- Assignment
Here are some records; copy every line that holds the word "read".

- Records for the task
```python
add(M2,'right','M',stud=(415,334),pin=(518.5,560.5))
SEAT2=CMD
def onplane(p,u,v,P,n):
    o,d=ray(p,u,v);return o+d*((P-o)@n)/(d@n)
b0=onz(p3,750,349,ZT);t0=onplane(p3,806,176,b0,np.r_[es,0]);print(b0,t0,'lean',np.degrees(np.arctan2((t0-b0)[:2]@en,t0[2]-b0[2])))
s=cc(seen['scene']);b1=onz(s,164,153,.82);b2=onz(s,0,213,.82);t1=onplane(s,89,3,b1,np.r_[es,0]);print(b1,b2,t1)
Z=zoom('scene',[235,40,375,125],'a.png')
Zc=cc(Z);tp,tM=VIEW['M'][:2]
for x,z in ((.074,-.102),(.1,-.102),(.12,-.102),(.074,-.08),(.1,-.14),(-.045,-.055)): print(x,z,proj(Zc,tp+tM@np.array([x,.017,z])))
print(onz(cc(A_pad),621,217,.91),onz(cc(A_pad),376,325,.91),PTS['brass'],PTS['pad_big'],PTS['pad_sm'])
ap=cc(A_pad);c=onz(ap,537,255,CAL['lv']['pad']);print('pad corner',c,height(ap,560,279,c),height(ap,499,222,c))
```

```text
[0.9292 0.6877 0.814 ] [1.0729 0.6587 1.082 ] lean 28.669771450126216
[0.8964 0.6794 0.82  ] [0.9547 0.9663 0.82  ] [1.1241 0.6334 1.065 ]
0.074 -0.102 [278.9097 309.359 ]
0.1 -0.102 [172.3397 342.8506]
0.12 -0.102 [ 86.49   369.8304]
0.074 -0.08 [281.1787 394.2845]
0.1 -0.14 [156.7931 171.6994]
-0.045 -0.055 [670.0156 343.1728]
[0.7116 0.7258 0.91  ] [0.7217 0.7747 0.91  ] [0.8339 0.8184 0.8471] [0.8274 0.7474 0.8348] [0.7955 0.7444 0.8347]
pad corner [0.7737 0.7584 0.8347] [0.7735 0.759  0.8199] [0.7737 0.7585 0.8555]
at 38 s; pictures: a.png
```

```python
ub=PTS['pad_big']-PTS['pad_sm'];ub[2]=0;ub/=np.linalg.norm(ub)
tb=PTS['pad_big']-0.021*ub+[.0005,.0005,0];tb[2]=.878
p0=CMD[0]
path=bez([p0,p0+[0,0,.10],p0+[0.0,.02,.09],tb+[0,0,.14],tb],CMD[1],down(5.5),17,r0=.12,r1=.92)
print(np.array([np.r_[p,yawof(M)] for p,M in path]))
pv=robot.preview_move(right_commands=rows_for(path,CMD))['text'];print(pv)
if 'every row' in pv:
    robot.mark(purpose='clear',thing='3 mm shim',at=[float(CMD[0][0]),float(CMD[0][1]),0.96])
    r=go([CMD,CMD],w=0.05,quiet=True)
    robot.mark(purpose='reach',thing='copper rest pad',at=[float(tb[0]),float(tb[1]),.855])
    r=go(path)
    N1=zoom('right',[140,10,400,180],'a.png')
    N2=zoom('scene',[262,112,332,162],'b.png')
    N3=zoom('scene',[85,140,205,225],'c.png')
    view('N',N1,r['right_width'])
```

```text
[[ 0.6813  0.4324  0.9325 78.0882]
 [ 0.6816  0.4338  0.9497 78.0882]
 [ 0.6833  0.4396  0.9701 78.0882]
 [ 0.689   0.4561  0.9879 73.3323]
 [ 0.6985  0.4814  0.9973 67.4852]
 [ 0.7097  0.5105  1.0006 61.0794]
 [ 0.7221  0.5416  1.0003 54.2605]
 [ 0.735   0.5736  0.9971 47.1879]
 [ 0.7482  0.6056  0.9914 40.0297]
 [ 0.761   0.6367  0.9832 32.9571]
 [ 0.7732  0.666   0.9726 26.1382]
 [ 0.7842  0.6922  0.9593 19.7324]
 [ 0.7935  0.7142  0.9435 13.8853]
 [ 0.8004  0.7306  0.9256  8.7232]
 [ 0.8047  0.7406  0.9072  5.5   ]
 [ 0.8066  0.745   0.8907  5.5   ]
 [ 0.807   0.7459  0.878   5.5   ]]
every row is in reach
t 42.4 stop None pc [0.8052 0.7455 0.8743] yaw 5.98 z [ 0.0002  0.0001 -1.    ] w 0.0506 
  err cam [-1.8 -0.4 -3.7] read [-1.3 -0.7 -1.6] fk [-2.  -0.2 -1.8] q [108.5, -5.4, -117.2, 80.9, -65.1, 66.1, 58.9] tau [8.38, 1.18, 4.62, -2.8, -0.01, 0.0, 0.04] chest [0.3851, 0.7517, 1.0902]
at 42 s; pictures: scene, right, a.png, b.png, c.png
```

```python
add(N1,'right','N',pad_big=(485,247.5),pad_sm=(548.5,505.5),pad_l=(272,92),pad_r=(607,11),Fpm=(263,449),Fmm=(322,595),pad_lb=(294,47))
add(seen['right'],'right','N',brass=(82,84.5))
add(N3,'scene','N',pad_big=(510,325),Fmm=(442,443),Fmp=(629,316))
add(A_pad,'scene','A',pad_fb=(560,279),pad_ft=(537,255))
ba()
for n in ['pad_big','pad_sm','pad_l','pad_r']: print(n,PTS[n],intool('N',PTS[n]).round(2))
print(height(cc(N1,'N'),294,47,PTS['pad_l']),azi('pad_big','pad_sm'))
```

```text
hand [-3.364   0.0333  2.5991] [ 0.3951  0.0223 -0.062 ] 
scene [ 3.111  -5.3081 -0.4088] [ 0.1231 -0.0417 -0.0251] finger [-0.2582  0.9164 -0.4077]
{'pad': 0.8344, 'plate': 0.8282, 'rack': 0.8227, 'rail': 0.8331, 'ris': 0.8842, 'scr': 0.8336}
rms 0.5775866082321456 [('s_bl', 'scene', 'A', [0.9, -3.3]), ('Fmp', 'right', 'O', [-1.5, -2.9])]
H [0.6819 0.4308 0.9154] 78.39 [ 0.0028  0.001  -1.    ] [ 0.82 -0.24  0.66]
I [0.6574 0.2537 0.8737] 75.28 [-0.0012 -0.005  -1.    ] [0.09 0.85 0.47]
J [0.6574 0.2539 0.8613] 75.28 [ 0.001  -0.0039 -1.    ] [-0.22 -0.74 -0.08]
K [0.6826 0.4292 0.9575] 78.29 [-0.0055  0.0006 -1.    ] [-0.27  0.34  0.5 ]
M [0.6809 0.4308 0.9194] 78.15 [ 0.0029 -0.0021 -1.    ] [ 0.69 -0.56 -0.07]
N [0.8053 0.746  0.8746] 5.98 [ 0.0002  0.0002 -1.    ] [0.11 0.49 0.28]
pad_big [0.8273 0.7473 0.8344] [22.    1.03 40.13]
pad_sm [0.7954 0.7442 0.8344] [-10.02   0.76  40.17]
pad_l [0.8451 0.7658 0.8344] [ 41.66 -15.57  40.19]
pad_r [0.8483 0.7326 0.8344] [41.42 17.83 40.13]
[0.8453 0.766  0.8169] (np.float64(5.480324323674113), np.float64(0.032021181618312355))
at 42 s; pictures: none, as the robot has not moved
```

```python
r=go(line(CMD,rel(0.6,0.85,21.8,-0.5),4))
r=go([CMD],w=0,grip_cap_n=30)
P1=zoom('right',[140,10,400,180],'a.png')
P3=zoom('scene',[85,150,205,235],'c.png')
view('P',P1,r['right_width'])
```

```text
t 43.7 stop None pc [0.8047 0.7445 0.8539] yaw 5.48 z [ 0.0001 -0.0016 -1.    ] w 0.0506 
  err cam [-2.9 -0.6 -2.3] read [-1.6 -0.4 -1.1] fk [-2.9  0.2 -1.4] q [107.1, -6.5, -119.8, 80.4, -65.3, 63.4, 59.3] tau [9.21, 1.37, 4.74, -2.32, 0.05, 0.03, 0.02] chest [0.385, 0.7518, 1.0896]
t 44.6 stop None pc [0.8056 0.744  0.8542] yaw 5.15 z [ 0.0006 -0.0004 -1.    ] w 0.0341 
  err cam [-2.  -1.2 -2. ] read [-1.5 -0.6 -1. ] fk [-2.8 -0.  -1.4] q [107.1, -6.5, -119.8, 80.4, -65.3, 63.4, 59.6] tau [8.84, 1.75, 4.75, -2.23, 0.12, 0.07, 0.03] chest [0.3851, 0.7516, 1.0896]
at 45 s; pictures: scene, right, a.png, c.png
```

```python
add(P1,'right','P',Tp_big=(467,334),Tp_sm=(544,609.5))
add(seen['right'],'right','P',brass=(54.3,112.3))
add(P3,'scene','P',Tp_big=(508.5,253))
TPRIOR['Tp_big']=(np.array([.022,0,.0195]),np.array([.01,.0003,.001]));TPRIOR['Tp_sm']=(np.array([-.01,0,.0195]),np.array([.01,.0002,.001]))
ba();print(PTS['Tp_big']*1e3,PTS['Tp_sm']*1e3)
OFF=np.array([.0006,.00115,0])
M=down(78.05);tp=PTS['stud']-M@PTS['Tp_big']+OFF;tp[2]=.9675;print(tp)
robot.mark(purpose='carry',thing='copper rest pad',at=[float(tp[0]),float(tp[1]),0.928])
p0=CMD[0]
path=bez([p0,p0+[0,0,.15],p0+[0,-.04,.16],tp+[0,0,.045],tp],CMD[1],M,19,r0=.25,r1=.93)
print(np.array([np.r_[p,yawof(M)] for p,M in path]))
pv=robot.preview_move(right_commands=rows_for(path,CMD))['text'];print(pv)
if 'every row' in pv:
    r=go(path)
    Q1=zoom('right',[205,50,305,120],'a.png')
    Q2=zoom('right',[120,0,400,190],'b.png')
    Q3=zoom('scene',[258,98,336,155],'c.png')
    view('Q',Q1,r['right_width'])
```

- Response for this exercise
  err cam [-1.8 -0.4 -3.7] read [-1.3 -0.7 -1.6] fk [-2.  -0.2 -1.8] q [108.5, -5.4, -117.2, 80.9, -65.1, 66.1, 58.9] tau [8.38, 1.18, 4.62, -2.8, -0.01, 0.0, 0.04] chest [0.3851, 0.7517, 1.0902]
  err cam [-2.9 -0.6 -2.3] read [-1.6 -0.4 -1.1] fk [-2.9  0.2 -1.4] q [107.1, -6.5, -119.8, 80.4, -65.3, 63.4, 59.3] tau [9.21, 1.37, 4.74, -2.32, 0.05, 0.03, 0.02] chest [0.385, 0.7518, 1.0896]
  err cam [-2.  -1.2 -2. ] read [-1.5 -0.6 -1. ] fk [-2.8 -0.  -1.4] q [107.1, -6.5, -119.8, 80.4, -65.3, 63.4, 59.6] tau [8.84, 1.75, 4.75, -2.23, 0.12, 0.07, 0.03] chest [0.3851, 0.7516, 1.0896]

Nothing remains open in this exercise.